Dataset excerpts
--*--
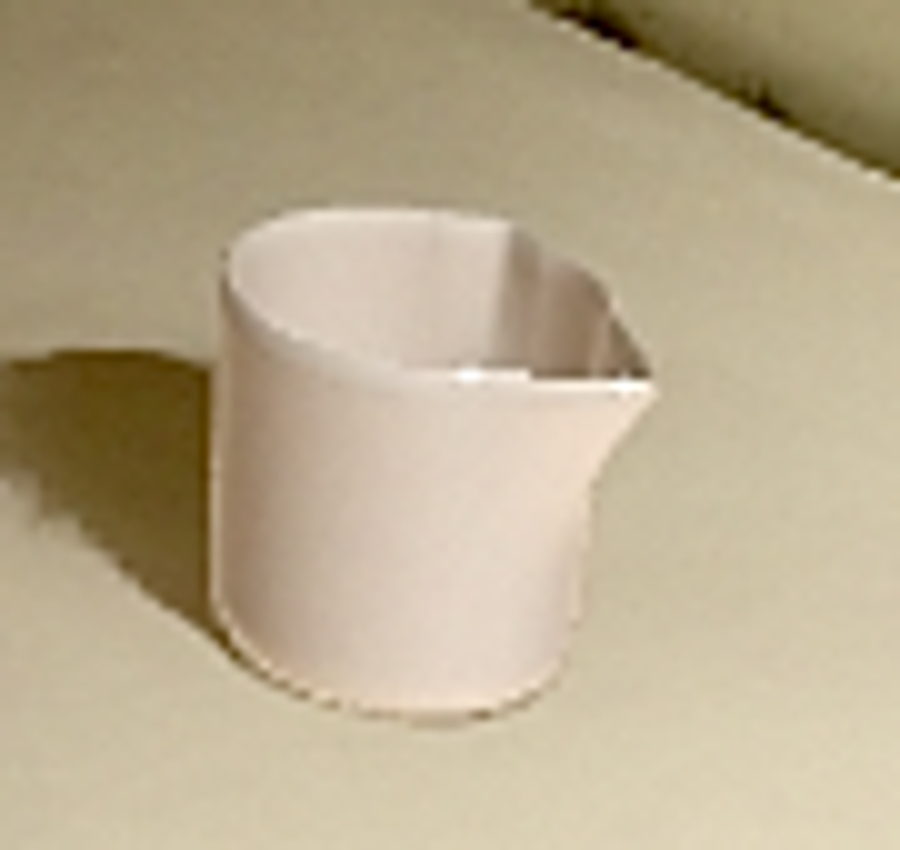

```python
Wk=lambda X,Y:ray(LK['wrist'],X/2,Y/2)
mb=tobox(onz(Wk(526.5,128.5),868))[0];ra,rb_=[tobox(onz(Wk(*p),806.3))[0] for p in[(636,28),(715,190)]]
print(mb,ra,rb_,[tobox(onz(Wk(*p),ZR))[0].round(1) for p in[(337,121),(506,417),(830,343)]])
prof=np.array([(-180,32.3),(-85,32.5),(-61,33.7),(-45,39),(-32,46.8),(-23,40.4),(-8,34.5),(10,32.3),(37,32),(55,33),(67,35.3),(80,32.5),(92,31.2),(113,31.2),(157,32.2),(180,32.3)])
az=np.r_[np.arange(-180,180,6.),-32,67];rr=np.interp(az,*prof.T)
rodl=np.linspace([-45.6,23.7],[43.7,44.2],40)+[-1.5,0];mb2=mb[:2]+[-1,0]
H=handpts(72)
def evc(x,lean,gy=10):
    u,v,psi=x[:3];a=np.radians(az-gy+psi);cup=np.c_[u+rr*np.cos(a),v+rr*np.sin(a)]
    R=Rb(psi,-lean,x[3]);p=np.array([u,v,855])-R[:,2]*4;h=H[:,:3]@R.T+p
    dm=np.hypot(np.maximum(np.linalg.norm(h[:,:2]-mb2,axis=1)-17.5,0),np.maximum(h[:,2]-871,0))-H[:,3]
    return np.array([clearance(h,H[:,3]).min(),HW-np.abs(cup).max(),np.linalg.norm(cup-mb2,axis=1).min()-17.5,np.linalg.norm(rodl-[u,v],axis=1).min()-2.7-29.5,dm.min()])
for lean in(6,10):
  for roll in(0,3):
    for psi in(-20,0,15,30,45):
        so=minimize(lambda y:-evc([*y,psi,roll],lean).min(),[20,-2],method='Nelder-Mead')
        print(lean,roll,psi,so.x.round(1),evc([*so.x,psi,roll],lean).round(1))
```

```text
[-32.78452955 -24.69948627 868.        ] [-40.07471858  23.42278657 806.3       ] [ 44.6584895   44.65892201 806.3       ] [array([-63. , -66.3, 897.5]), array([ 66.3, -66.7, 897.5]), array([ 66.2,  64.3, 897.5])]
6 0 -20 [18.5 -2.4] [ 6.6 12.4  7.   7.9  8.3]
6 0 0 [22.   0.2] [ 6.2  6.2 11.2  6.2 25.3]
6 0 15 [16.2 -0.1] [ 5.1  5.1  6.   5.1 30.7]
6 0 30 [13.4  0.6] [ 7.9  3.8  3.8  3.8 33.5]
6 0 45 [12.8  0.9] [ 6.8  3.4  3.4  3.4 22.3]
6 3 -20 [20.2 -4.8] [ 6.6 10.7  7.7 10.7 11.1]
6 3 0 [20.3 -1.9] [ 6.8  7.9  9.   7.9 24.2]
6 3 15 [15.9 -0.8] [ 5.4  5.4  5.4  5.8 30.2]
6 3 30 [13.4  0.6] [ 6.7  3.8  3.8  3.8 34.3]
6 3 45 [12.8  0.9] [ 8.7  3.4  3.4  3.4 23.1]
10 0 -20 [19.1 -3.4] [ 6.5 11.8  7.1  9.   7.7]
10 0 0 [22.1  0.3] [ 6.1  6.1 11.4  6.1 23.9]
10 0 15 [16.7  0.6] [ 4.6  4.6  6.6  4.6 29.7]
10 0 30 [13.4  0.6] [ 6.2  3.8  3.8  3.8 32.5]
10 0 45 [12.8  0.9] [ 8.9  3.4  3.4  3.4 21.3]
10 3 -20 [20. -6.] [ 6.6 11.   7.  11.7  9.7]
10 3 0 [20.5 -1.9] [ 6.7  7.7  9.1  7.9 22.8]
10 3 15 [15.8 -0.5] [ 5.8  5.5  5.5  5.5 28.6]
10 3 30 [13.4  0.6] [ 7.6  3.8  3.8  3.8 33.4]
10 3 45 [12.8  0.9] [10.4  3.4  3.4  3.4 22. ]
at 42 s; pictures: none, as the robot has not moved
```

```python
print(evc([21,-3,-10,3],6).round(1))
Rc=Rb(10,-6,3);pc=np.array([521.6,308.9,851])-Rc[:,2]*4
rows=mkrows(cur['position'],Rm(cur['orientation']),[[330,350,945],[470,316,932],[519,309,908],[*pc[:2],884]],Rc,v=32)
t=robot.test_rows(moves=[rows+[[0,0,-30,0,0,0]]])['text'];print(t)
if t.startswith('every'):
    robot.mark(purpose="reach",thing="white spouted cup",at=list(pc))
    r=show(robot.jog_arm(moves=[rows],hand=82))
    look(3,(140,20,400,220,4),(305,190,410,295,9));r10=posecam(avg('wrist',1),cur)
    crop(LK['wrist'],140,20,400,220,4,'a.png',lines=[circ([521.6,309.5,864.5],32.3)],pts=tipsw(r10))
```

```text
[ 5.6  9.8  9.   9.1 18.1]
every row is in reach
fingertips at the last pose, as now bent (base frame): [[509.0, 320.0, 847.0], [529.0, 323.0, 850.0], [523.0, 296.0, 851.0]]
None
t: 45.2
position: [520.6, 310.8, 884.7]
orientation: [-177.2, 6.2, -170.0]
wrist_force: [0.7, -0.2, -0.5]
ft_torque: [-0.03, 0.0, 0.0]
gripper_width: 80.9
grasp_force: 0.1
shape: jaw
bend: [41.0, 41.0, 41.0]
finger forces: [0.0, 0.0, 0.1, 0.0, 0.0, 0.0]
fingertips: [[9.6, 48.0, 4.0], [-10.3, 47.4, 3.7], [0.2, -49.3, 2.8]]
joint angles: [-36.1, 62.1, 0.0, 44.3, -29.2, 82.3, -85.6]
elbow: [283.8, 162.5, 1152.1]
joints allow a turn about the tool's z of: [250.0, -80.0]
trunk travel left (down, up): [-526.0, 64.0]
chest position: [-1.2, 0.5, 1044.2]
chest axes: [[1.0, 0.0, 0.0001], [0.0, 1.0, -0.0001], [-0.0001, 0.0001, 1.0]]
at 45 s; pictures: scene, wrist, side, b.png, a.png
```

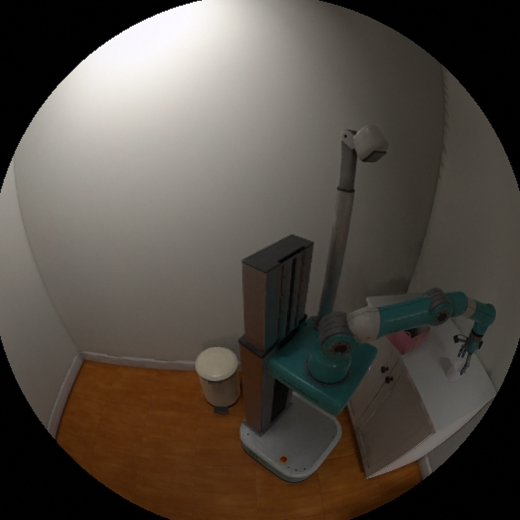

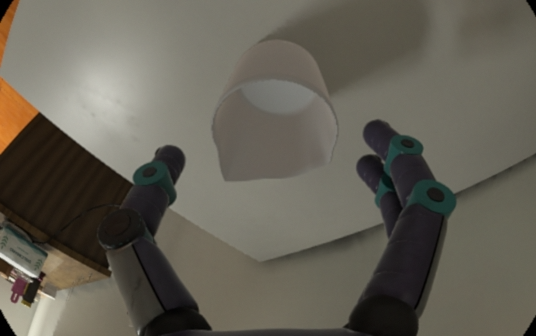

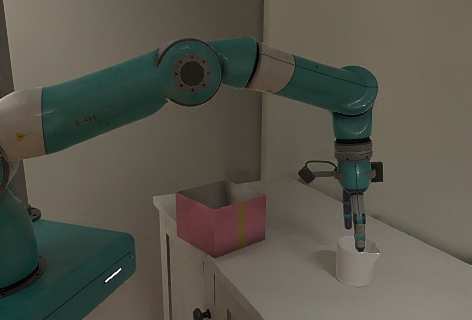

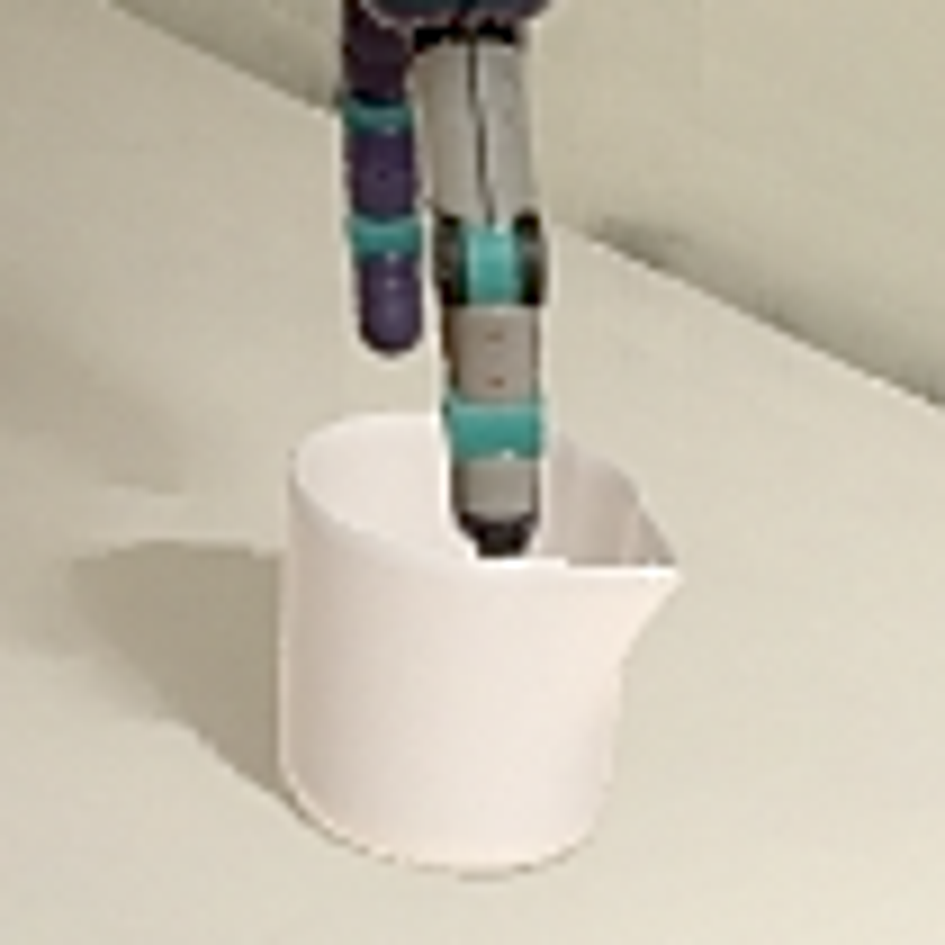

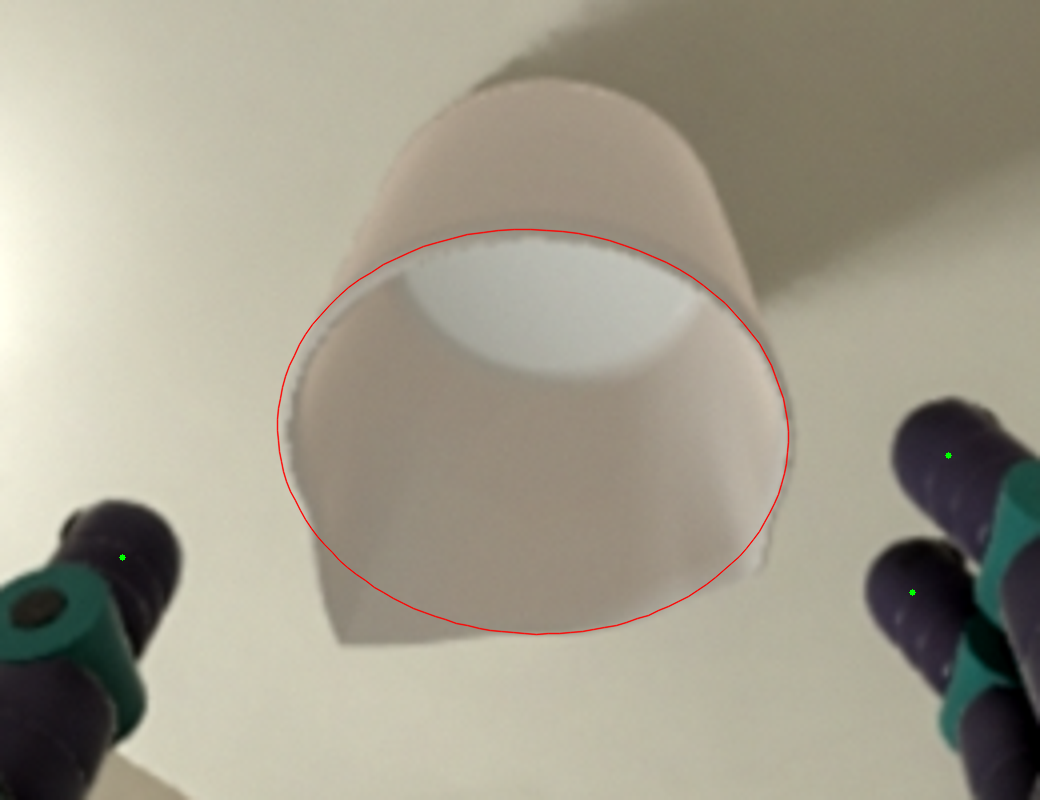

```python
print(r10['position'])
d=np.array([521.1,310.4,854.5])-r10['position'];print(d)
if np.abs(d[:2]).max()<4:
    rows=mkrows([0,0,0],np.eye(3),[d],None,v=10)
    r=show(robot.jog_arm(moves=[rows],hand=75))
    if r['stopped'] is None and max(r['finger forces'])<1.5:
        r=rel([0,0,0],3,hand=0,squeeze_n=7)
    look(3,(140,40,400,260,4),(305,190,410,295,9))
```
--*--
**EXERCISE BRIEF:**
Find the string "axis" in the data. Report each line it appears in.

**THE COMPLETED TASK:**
    dm=np.hypot(np.maximum(np.linalg.norm(h[:,:2]-mb2,axis=1)-17.5,0),np.maximum(h[:,2]-871,0))-H[:,3]
    return np.array([clearance(h,H[:,3]).min(),HW-np.abs(cup).max(),np.linalg.norm(cup-mb2,axis=1).min()-17.5,np.linalg.norm(rodl-[u,v],axis=1).min()-2.7-29.5,dm.min()])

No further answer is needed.